When data are collected by sampling from a population, the main important objective of statistical analysis is to draw inferences or generalizations about the population from the information embodied in the sample. The Statistical estimation, or briefly estimation, is concerned with the method by which population characteristics are estimated from the sample information. It may be point out that the true value of the parameter is an unknown constant that can be correctly as certained only by an exhaustive study of the population. However, it is ordinarily too costly or it is infeasible to enumerate complete populations to obtain the required information. In case of limited  populations, the case of complete censuses may be prohibitive and in case of unlimited populations, the costs of complete enumerations are impossible. A realistic objective may be to obtain a guess or to estimate of the unknown true value or an interval of plausible values from the sample data and also to determine the accuracy of the procedure. The Statistical estimation procedures provide us with the means of obtaining estimates of population parameters with desired degrees of precision. With respect to estimating a parameter, the following 2  types of estimates are possible:

1. Point estimates, and

2. Interval estimates

Point estimates: The  point estimate is a single number which is used as an estimate of the unknown population parameter. The procedure in point estimation is to select a random sample of n observations, x1, x2 ....x3 from a population ƒ (x, θ) and then to use some preconceived technique to arrive from these observations at a number say θ^ (read theta hat) which we accept as an estimator of θ. The estimator θ is a single point on the random variables that create the sample and hence, it too is a random variable with its own sampling distribution.

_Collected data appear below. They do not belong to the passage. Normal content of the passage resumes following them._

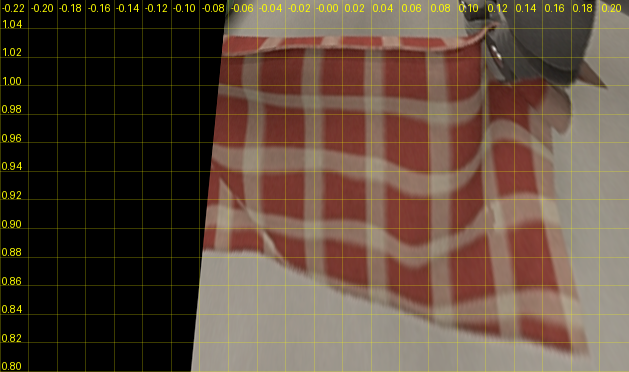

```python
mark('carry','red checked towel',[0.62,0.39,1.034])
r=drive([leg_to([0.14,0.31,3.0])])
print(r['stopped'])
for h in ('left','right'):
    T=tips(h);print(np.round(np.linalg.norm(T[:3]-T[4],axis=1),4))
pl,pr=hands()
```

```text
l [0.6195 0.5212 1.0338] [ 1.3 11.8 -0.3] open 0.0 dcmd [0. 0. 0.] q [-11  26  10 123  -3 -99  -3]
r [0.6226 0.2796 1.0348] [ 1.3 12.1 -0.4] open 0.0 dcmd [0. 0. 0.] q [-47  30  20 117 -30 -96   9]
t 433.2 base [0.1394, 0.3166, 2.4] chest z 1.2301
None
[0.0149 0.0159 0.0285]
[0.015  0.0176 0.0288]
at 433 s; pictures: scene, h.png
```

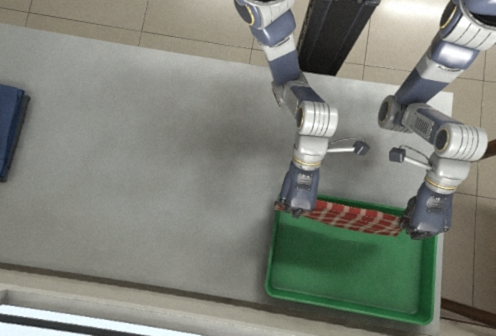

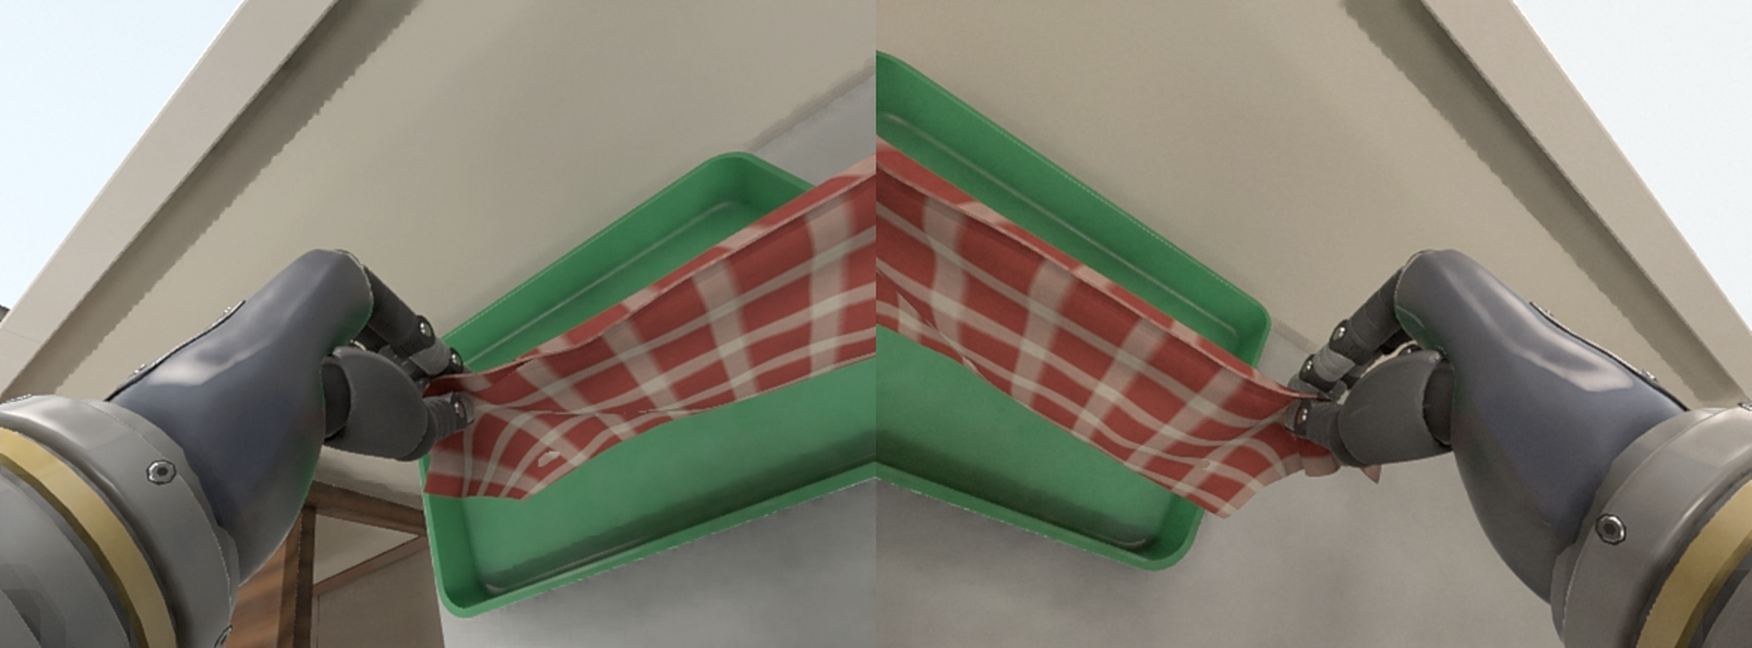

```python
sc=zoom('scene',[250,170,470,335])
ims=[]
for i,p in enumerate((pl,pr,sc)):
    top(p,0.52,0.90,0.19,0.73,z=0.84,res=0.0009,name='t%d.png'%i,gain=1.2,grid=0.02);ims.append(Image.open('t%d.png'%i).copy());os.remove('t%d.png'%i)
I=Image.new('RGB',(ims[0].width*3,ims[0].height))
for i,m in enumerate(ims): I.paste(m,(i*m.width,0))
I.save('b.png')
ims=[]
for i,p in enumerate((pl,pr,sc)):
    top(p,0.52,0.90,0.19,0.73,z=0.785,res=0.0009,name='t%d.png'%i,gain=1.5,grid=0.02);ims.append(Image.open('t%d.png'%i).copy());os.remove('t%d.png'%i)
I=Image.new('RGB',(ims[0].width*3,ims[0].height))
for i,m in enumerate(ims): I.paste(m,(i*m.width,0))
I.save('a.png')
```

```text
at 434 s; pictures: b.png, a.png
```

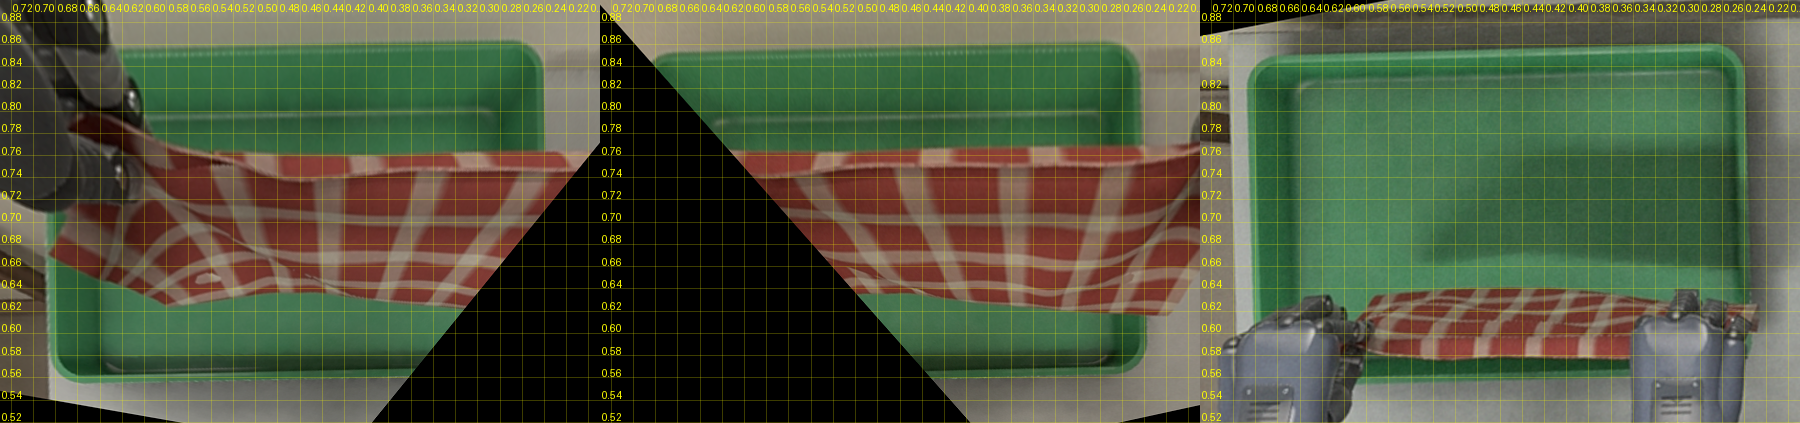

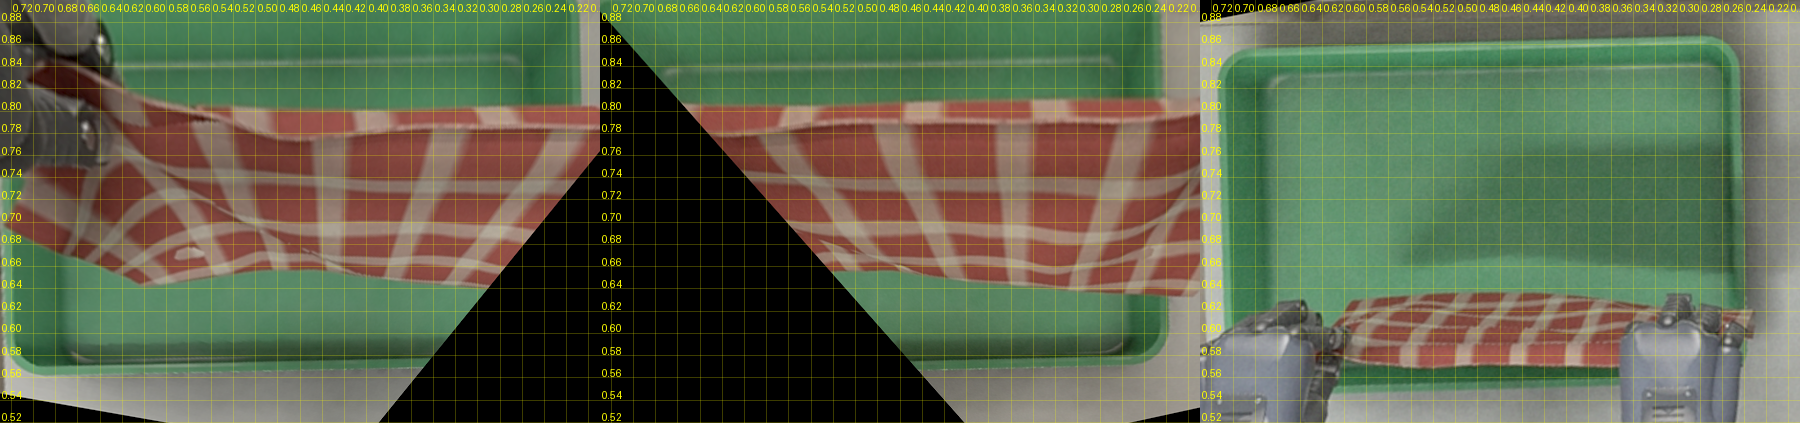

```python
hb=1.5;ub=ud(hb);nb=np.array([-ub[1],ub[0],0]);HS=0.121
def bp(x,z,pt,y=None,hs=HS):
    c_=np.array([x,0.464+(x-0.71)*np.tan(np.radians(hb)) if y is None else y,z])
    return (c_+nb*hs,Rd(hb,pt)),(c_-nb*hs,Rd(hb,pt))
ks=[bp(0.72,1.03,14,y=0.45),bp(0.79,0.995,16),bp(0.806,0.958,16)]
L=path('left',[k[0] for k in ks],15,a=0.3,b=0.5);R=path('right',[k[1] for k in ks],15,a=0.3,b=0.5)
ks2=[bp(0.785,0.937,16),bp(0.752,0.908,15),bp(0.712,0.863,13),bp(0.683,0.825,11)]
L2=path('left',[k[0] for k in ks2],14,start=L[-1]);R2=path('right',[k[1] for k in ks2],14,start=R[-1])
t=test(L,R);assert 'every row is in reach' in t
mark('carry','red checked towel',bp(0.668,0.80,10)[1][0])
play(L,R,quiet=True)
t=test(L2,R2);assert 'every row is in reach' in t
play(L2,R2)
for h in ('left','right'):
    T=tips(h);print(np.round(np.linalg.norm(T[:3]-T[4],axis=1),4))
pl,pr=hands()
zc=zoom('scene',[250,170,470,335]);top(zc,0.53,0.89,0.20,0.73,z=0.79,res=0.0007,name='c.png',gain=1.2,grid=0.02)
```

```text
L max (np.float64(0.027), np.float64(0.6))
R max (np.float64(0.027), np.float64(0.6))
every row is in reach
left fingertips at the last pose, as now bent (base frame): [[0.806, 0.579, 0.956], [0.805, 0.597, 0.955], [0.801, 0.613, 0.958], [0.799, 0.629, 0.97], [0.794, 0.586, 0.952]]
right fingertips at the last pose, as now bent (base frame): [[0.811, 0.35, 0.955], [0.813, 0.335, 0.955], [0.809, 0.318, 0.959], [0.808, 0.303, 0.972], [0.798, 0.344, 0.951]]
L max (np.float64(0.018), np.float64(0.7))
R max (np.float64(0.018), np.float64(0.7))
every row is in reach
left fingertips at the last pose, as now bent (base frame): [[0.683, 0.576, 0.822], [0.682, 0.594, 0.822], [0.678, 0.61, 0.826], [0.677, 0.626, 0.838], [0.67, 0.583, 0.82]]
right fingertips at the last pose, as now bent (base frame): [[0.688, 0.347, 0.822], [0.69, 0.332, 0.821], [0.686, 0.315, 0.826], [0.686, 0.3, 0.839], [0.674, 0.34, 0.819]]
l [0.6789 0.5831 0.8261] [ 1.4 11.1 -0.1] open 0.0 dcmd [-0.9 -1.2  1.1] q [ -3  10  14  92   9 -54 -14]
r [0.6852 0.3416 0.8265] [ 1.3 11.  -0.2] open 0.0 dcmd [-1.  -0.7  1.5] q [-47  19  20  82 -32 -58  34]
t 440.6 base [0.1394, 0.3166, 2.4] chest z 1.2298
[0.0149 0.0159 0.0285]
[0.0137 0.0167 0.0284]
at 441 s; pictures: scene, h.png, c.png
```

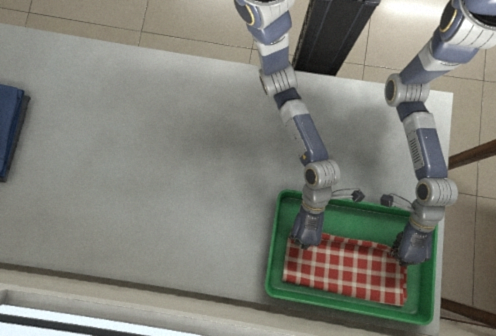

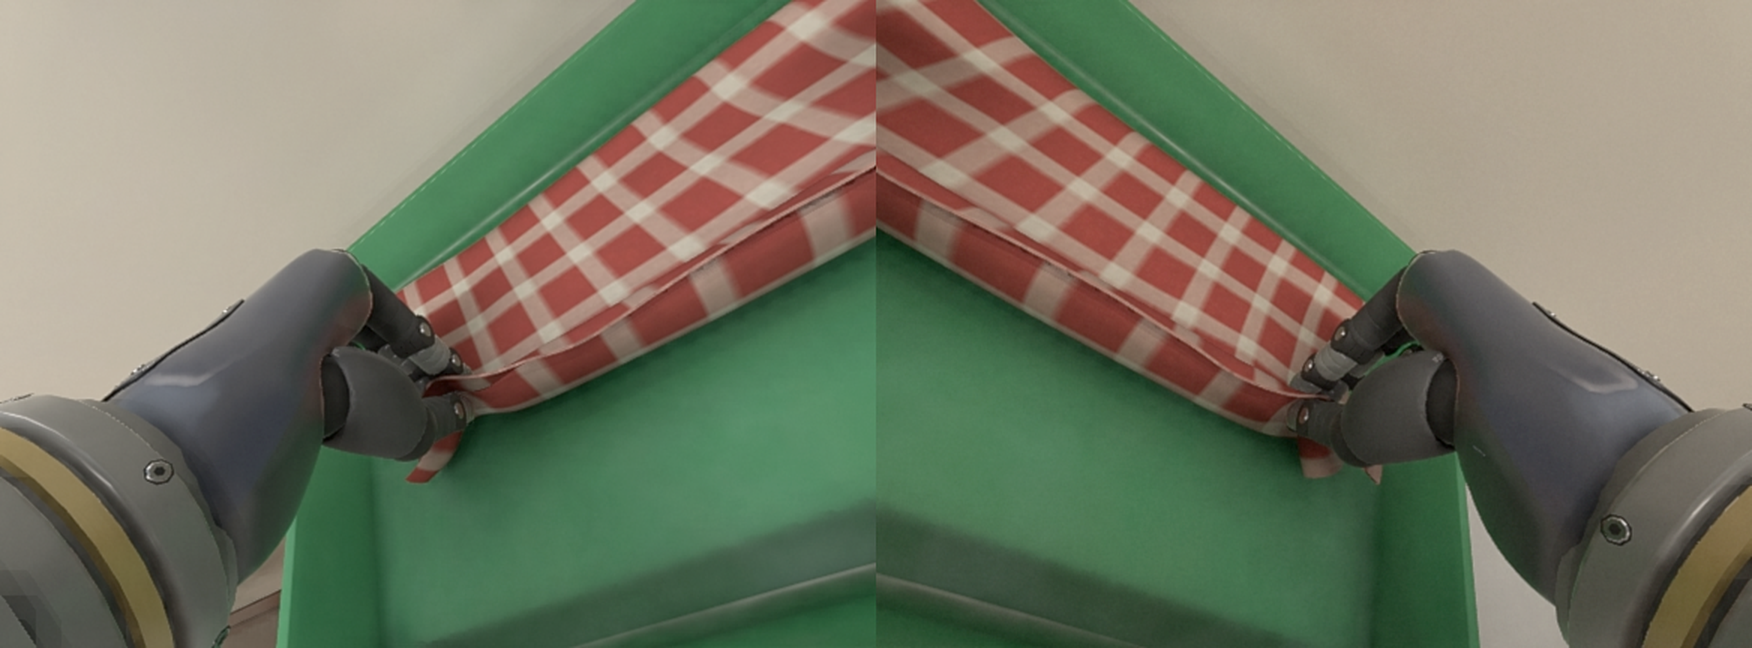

Interval estimates: A distinguished from a point estimate that provides one single value of the parameter, an interval estimate of a population parameter is a statement of two values between which it is specified by two values, i.e. the lower one &  the upper one. In more technical terms, the interval estimation refers to the estimation of a parameter by a random interval, known as  the Confidence interval, whose end points L and U with L < U, are functions of the observed random variables such that the probability that the inequality L < θ < U is satisfied in terms of pre determined number 1 - a. L and U are known as the confidence limits and are the random end points of interval estimate. Since in an interval estimate, we determine an interval of the plausible values, and hence the name interval estimation. Therefore, on the basis of sample study if we estimate the average income of the people living in a village as $ 875 it will be a point estimate. On the other side, if we say that the average income could lie between $ 800 to $ 950, it will be an interval estimate.

On comparing these two methods of estimation we find that the point estimation has an advantage as much as it gives  and exact value for the parameter under investigation. This benefit, however, is also the defect of a point estimate. On being a single point on the real number scale, a point estimate does not tell us how close the estimator is to parameter being estimated. Moreover, in the scientific investigation it is usually not necessary to know exact value of a parameter-instead it is desirable to have some degree of the confidence that the value obtained is within a certain range. The interval estimate does give such confidence and hence interval estimate should generally be employed in practice.